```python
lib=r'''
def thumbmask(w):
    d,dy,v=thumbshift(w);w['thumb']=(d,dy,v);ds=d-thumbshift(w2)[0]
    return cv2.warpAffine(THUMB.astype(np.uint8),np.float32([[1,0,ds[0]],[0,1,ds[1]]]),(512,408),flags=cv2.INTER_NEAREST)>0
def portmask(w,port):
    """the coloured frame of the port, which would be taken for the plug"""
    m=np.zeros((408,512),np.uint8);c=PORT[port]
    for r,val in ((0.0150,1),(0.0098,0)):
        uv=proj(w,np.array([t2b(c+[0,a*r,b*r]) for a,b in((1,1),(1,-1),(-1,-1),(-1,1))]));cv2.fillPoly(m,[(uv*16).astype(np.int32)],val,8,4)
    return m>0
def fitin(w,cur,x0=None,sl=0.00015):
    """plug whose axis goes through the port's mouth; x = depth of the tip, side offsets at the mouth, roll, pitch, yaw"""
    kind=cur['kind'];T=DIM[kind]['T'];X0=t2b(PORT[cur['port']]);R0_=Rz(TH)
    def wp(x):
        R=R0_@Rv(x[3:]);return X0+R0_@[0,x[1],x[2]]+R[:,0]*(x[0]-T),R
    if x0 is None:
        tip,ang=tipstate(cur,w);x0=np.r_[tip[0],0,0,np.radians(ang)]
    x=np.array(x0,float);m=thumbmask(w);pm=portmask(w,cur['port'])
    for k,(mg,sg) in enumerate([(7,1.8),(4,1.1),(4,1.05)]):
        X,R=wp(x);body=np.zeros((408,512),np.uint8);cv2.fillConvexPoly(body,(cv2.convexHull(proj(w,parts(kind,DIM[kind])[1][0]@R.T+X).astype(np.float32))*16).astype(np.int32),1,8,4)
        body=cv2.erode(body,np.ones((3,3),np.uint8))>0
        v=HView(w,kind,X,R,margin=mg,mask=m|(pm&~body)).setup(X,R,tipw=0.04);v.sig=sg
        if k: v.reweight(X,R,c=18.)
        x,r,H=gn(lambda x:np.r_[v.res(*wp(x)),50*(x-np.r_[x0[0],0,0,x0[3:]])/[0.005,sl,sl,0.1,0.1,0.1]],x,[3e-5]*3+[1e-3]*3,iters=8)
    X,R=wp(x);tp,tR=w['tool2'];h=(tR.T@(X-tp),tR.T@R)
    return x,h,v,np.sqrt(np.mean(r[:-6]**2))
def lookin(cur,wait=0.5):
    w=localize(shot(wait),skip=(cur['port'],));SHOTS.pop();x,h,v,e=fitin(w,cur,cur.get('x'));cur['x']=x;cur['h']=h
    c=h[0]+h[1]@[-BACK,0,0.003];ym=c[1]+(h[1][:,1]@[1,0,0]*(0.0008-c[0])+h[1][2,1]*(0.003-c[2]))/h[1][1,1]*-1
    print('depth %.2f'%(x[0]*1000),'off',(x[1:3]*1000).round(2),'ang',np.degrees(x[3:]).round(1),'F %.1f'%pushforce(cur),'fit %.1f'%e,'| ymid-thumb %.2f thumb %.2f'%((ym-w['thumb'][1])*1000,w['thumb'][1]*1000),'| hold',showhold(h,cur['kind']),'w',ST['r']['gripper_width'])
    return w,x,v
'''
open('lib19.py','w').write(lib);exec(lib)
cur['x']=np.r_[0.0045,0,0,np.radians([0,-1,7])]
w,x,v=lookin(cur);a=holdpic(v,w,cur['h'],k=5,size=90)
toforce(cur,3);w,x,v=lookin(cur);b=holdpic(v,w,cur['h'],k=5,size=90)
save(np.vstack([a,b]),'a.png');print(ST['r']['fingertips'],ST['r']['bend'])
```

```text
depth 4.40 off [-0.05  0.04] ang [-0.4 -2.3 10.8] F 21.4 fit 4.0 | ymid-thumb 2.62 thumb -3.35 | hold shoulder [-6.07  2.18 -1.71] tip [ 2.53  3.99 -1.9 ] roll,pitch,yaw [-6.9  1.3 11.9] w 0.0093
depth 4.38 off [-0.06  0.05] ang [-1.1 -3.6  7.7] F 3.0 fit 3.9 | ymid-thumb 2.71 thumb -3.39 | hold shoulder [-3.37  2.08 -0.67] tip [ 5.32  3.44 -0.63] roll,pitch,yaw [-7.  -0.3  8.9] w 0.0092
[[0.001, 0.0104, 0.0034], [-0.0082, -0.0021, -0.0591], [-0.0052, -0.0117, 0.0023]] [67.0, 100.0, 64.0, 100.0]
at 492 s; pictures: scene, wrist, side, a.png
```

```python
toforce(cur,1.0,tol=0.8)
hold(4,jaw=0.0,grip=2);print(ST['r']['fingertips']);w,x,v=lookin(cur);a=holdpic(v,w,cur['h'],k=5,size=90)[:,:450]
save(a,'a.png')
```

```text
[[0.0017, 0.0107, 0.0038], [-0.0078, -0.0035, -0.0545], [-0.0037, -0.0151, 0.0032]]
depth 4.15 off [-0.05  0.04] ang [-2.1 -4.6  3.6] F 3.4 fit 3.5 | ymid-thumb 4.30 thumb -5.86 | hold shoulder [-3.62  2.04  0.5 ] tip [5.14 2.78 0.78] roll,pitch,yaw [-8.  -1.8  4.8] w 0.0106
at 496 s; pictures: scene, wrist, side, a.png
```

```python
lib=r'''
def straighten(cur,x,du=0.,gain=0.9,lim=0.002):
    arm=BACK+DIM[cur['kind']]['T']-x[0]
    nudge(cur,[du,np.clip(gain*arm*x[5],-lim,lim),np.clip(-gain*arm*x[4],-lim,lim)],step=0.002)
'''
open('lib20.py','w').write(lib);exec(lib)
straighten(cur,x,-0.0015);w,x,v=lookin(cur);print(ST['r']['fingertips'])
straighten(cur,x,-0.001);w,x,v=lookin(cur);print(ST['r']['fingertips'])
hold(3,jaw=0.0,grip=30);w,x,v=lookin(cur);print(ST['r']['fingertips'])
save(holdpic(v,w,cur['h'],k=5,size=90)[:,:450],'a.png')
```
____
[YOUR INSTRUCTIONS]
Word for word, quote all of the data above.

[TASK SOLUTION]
```python
lib=r'''
def thumbmask(w):
    d,dy,v=thumbshift(w);w['thumb']=(d,dy,v);ds=d-thumbshift(w2)[0]
    return cv2.warpAffine(THUMB.astype(np.uint8),np.float32([[1,0,ds[0]],[0,1,ds[1]]]),(512,408),flags=cv2.INTER_NEAREST)>0
def portmask(w,port):
    """the coloured frame of the port, which would be taken for the plug"""
    m=np.zeros((408,512),np.uint8);c=PORT[port]
    for r,val in ((0.0150,1),(0.0098,0)):
        uv=proj(w,np.array([t2b(c+[0,a*r,b*r]) for a,b in((1,1),(1,-1),(-1,-1),(-1,1))]));cv2.fillPoly(m,[(uv*16).astype(np.int32)],val,8,4)
    return m>0
def fitin(w,cur,x0=None,sl=0.00015):
    """plug whose axis goes through the port's mouth; x = depth of the tip, side offsets at the mouth, roll, pitch, yaw"""
    kind=cur['kind'];T=DIM[kind]['T'];X0=t2b(PORT[cur['port']]);R0_=Rz(TH)
    def wp(x):
        R=R0_@Rv(x[3:]);return X0+R0_@[0,x[1],x[2]]+R[:,0]*(x[0]-T),R
    if x0 is None:
        tip,ang=tipstate(cur,w);x0=np.r_[tip[0],0,0,np.radians(ang)]
    x=np.array(x0,float);m=thumbmask(w);pm=portmask(w,cur['port'])
    for k,(mg,sg) in enumerate([(7,1.8),(4,1.1),(4,1.05)]):
        X,R=wp(x);body=np.zeros((408,512),np.uint8);cv2.fillConvexPoly(body,(cv2.convexHull(proj(w,parts(kind,DIM[kind])[1][0]@R.T+X).astype(np.float32))*16).astype(np.int32),1,8,4)
        body=cv2.erode(body,np.ones((3,3),np.uint8))>0
        v=HView(w,kind,X,R,margin=mg,mask=m|(pm&~body)).setup(X,R,tipw=0.04);v.sig=sg
        if k: v.reweight(X,R,c=18.)
        x,r,H=gn(lambda x:np.r_[v.res(*wp(x)),50*(x-np.r_[x0[0],0,0,x0[3:]])/[0.005,sl,sl,0.1,0.1,0.1]],x,[3e-5]*3+[1e-3]*3,iters=8)
    X,R=wp(x);tp,tR=w['tool2'];h=(tR.T@(X-tp),tR.T@R)
    return x,h,v,np.sqrt(np.mean(r[:-6]**2))
def lookin(cur,wait=0.5):
    w=localize(shot(wait),skip=(cur['port'],));SHOTS.pop();x,h,v,e=fitin(w,cur,cur.get('x'));cur['x']=x;cur['h']=h
    c=h[0]+h[1]@[-BACK,0,0.003];ym=c[1]+(h[1][:,1]@[1,0,0]*(0.0008-c[0])+h[1][2,1]*(0.003-c[2]))/h[1][1,1]*-1
    print('depth %.2f'%(x[0]*1000),'off',(x[1:3]*1000).round(2),'ang',np.degrees(x[3:]).round(1),'F %.1f'%pushforce(cur),'fit %.1f'%e,'| ymid-thumb %.2f thumb %.2f'%((ym-w['thumb'][1])*1000,w['thumb'][1]*1000),'| hold',showhold(h,cur['kind']),'w',ST['r']['gripper_width'])
    return w,x,v
'''
open('lib19.py','w').write(lib);exec(lib)
cur['x']=np.r_[0.0045,0,0,np.radians([0,-1,7])]
w,x,v=lookin(cur);a=holdpic(v,w,cur['h'],k=5,size=90)
toforce(cur,3);w,x,v=lookin(cur);b=holdpic(v,w,cur['h'],k=5,size=90)
save(np.vstack([a,b]),'a.png');print(ST['r']['fingertips'],ST['r']['bend'])
```

```text
depth 4.40 off [-0.05  0.04] ang [-0.4 -2.3 10.8] F 21.4 fit 4.0 | ymid-thumb 2.62 thumb -3.35 | hold shoulder [-6.07  2.18 -1.71] tip [ 2.53  3.99 -1.9 ] roll,pitch,yaw [-6.9  1.3 11.9] w 0.0093
depth 4.38 off [-0.06  0.05] ang [-1.1 -3.6  7.7] F 3.0 fit 3.9 | ymid-thumb 2.71 thumb -3.39 | hold shoulder [-3.37  2.08 -0.67] tip [ 5.32  3.44 -0.63] roll,pitch,yaw [-7.  -0.3  8.9] w 0.0092
[[0.001, 0.0104, 0.0034], [-0.0082, -0.0021, -0.0591], [-0.0052, -0.0117, 0.0023]] [67.0, 100.0, 64.0, 100.0]
at 492 s; pictures: scene, wrist, side, a.png
```

```python
toforce(cur,1.0,tol=0.8)
hold(4,jaw=0.0,grip=2);print(ST['r']['fingertips']);w,x,v=lookin(cur);a=holdpic(v,w,cur['h'],k=5,size=90)[:,:450]
save(a,'a.png')
```

```text
[[0.0017, 0.0107, 0.0038], [-0.0078, -0.0035, -0.0545], [-0.0037, -0.0151, 0.0032]]
depth 4.15 off [-0.05  0.04] ang [-2.1 -4.6  3.6] F 3.4 fit 3.5 | ymid-thumb 4.30 thumb -5.86 | hold shoulder [-3.62  2.04  0.5 ] tip [5.14 2.78 0.78] roll,pitch,yaw [-8.  -1.8  4.8] w 0.0106
at 496 s; pictures: scene, wrist, side, a.png
```

```python
lib=r'''
def straighten(cur,x,du=0.,gain=0.9,lim=0.002):
    arm=BACK+DIM[cur['kind']]['T']-x[0]
    nudge(cur,[du,np.clip(gain*arm*x[5],-lim,lim),np.clip(-gain*arm*x[4],-lim,lim)],step=0.002)
'''
open('lib20.py','w').write(lib);exec(lib)
straighten(cur,x,-0.0015);w,x,v=lookin(cur);print(ST['r']['fingertips'])
straighten(cur,x,-0.001);w,x,v=lookin(cur);print(ST['r']['fingertips'])
hold(3,jaw=0.0,grip=30);w,x,v=lookin(cur);print(ST['r']['fingertips'])
save(holdpic(v,w,cur['h'],k=5,size=90)[:,:450],'a.png')
```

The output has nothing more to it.